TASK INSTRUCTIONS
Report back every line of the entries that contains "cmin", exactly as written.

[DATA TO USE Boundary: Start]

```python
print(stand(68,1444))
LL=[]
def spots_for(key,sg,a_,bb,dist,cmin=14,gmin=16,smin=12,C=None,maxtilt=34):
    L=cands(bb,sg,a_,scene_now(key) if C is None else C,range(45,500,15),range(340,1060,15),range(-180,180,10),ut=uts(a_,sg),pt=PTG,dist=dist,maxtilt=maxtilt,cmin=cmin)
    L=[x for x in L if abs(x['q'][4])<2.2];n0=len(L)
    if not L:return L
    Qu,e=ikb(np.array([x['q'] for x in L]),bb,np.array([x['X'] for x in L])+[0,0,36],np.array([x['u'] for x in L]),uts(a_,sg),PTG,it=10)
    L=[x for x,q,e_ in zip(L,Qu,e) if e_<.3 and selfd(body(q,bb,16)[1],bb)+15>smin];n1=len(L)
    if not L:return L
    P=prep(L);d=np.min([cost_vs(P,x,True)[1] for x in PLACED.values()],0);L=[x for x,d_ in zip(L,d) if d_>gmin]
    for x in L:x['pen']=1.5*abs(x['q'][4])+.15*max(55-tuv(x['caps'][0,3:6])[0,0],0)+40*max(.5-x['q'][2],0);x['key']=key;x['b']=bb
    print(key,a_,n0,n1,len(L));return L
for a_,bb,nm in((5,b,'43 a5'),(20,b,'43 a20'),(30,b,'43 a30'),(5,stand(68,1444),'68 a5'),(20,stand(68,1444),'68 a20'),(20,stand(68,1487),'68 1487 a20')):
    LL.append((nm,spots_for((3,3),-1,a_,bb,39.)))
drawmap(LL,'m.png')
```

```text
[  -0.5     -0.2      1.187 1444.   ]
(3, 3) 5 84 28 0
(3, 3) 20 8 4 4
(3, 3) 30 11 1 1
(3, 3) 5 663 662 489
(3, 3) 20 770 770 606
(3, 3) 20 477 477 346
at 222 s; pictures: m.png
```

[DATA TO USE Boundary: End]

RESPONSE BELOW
def spots_for(key,sg,a_,bb,dist,cmin=14,gmin=16,smin=12,C=None,maxtilt=34):
    L=cands(bb,sg,a_,scene_now(key) if C is None else C,range(45,500,15),range(340,1060,15),range(-180,180,10),ut=uts(a_,sg),pt=PTG,dist=dist,maxtilt=maxtilt,cmin=cmin)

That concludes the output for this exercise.